THE WORLD'S COLUMBIAN EXPOSITION.

The most notable event of Cleveland's second administration was the
World's Columbian Exposition, held in Chicago. Properly the four
hundredth anniversary of the discovery of America should have taken
place in 1892, but the preparations were on so grand a scale that they
could not be completed in time.

[Illustration: Model of U.S. Man of War Built for exhibit at Worlds
Fair.]

The part of the government in this memorable celebration was opened by a
striking naval parade or review of the leading war-ships of the world.
They assembled at Hampton Roads, Virginia, coming from points of the
globe thousands of miles apart. Steaming northward to New York, the
review took place April 27, 1893. In addition to the thirty-five
war-ships, there were the three Columbian caravels sent by Spain and
presented to the United States. When ranged in two lines on the Hudson,
these ships extended for three miles, and represented, besides our own
country, Great Britain, France, Germany, Russia, Italy, Spain, Brazil,
Holland, and Argentina. The steel-clad yacht _Dolphin_ steamed between
these two lines, bearing President Cleveland and his cabinet, while each
ship as she came opposite thundered her salute. No conqueror of ancient
or modern times ever received so magnificent a tribute.

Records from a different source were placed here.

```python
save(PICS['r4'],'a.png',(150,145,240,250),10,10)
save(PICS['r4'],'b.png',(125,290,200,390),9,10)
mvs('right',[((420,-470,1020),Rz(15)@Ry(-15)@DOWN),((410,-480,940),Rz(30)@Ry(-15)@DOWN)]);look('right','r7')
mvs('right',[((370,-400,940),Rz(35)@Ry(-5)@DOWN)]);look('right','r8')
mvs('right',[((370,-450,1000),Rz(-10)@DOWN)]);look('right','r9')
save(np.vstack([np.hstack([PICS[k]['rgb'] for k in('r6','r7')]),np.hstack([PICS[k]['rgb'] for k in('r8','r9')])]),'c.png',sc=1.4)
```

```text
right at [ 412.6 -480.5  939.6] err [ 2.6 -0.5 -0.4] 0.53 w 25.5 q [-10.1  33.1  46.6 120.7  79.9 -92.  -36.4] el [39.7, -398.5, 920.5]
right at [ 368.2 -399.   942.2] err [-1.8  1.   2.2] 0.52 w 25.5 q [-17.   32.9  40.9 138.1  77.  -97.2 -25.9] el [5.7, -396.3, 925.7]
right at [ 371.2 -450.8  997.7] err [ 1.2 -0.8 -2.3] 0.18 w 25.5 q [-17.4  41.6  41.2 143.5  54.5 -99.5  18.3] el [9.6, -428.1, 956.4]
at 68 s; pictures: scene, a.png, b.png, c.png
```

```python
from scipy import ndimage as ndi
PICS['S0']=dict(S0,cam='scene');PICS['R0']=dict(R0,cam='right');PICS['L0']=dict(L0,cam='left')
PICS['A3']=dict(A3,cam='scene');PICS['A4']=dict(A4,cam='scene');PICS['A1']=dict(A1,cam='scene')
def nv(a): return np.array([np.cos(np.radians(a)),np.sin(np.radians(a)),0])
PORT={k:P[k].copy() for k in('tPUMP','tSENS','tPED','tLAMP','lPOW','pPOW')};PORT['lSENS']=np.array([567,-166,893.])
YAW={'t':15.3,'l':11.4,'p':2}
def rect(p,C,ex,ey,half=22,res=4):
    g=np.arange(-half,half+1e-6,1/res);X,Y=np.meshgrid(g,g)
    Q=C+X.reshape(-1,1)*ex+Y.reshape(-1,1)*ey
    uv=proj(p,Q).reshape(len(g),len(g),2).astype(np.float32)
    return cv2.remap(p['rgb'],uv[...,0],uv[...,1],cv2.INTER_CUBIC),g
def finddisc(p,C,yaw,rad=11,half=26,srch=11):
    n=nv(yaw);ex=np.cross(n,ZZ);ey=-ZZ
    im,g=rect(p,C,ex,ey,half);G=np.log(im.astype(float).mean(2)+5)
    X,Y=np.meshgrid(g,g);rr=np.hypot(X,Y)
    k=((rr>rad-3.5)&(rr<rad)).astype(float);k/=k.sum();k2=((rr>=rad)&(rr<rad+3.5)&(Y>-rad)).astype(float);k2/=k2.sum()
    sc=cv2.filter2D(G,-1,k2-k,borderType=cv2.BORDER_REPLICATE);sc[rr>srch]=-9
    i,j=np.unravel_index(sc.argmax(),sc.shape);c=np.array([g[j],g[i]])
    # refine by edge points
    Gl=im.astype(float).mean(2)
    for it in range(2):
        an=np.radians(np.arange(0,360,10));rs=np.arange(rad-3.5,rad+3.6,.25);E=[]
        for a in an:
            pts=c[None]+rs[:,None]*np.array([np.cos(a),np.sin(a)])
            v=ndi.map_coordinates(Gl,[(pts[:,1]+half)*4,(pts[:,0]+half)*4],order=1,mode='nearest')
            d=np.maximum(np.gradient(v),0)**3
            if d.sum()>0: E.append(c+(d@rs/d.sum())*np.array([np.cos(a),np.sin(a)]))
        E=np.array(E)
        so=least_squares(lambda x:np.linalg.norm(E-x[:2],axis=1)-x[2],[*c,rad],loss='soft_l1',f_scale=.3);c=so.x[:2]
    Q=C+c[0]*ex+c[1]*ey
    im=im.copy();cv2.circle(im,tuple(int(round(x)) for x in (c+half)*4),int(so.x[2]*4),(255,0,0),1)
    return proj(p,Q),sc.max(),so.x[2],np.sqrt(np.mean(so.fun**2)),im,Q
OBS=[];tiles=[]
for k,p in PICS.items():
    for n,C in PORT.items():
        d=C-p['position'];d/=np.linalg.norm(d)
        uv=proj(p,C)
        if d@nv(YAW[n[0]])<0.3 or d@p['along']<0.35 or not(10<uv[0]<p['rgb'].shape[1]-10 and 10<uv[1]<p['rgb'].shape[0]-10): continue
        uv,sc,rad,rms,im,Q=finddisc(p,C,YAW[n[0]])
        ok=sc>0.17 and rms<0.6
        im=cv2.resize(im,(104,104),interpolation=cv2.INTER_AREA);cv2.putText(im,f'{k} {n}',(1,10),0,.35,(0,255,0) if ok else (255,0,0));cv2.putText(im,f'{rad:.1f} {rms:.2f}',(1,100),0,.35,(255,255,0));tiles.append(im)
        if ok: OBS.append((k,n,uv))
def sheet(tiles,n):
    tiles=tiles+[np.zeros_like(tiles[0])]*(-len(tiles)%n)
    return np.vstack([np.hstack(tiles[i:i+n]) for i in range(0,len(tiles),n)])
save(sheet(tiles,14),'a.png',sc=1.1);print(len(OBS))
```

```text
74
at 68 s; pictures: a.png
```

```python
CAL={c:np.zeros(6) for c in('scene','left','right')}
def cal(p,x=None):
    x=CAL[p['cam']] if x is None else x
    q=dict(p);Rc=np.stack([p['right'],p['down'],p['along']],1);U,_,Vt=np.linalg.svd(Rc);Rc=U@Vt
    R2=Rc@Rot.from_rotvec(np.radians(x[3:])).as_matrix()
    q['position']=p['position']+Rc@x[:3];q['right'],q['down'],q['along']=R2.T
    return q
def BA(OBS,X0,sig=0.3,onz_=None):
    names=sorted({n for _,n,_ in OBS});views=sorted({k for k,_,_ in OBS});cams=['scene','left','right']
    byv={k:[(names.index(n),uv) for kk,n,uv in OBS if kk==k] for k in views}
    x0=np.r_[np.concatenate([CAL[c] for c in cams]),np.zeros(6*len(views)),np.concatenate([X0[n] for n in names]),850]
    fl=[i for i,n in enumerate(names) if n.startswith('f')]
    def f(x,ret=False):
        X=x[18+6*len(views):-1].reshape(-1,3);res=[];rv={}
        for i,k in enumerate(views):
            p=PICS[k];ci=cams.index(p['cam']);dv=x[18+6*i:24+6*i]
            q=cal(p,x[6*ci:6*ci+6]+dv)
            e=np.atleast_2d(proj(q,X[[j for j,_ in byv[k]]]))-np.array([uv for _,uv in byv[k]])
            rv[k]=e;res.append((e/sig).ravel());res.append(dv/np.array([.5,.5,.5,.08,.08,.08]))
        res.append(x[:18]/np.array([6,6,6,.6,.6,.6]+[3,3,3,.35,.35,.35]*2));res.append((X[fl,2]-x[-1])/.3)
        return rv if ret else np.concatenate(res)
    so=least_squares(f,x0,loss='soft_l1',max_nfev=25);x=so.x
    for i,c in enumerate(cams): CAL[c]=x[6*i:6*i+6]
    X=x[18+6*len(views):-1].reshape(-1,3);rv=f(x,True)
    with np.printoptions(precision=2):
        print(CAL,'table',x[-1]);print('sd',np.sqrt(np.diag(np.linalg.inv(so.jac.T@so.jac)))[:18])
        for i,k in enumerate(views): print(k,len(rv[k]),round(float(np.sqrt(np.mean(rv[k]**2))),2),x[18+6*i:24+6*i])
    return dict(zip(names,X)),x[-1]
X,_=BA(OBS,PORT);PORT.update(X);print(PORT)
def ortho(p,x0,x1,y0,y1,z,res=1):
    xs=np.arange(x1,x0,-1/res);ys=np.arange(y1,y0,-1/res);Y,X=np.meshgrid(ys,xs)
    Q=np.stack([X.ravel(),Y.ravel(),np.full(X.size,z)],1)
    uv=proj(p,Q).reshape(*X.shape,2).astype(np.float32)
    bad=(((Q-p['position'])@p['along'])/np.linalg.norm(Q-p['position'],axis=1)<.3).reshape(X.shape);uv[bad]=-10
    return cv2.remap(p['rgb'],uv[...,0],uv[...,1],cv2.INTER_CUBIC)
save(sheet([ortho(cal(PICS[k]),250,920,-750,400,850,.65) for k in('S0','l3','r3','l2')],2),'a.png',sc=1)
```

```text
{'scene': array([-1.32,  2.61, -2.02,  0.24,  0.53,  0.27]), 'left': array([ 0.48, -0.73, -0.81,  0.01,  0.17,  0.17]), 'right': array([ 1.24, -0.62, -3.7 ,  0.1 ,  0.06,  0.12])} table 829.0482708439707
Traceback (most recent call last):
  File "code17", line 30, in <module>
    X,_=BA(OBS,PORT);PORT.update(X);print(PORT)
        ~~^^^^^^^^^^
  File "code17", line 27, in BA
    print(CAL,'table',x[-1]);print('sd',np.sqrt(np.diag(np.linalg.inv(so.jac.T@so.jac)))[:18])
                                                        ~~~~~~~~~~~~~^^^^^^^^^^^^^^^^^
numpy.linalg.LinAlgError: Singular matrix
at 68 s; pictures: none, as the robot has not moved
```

Chicago, having won the prize of the location of the World's Fair,
selected the site on the 2d of July, 1890. This covered nearly 700
acres of beautiful laid-out grounds and parks, extending from the point
nearest the city, two and a half miles, to the southern extremity of
Jackson Park. The site selected by the directors was the section known
as Jackson Park and the Midway Plaisance. The park has a frontage of one
and a half miles on Lake Michigan and contains 600 acres, while the
Midway Plaisance, connecting Jackson and Washington Parks, afforded
eighty-five acres more. It is 600 feet wide and a mile in length. Since
world's fairs have become a favorite among nations, the following
statistics will give a correct idea of the vastness of the one held in
Chicago, from May 1 to November 1, 1893:

London, 1857, 21-1/2 acres occupied; 17,000 exhibitors;
total receipts, $1,780,000

Paris, 1855, 24-1/2 " " 22,000 exhibitors;
total receipts, 6,441,200

London, 1862, 23-1/2 " " 28,633 exhibitors;
total receipts, 1,644,260

Paris, 1867, 37 " " 52,000 exhibitors;
total receipts, 2,103,675

Vienna, 1873, 280 " " 142,000 exhibitors;
total receipts, 6,971,832

Philadelphia, 1876, 236 " " 30,864 exhibitors;
total receipts, 3,813,724

Paris, 1878, 100 " " 40,366 exhibitors;
total receipts, 2,531,650

Paris, 1889, 173 " " 55,000 exhibitors;
total receipts, 8,300,000

Chicago, 1893, 645 " " 65,422 exhibitors;
total receipts, 33,290,065

The countries which made generous appropriations for exhibits were:
Argentine Republic, Austria, Belgium, Bolivia, Brazil, Colombia, Costa
Rica, Denmark, Danish West Indies, Ecuador, France, Germany, Great
Britain, Barbadoes, British Guiana, British Honduras, Canada, Cape
Colony, Ceylon, India, Jamaica, Leeward Islands, New South Wales, New
Zealand, Trinidad, Greece, Guatemala, Hawaii, Honduras, Haiti, Japan,
Liberia, Mexico, Morocco, Netherlands, Dutch Guiana, Dutch West Indies,
Nicaragua, Norway, Orange Free State, Paraguay, Peru, Russia, Salvador,
San Domingo, Spain, Cuba, Sweden, Uruguay.

All the States in the Union entered heartily into the scheme, their
total appropriations amounting to $6,000,000.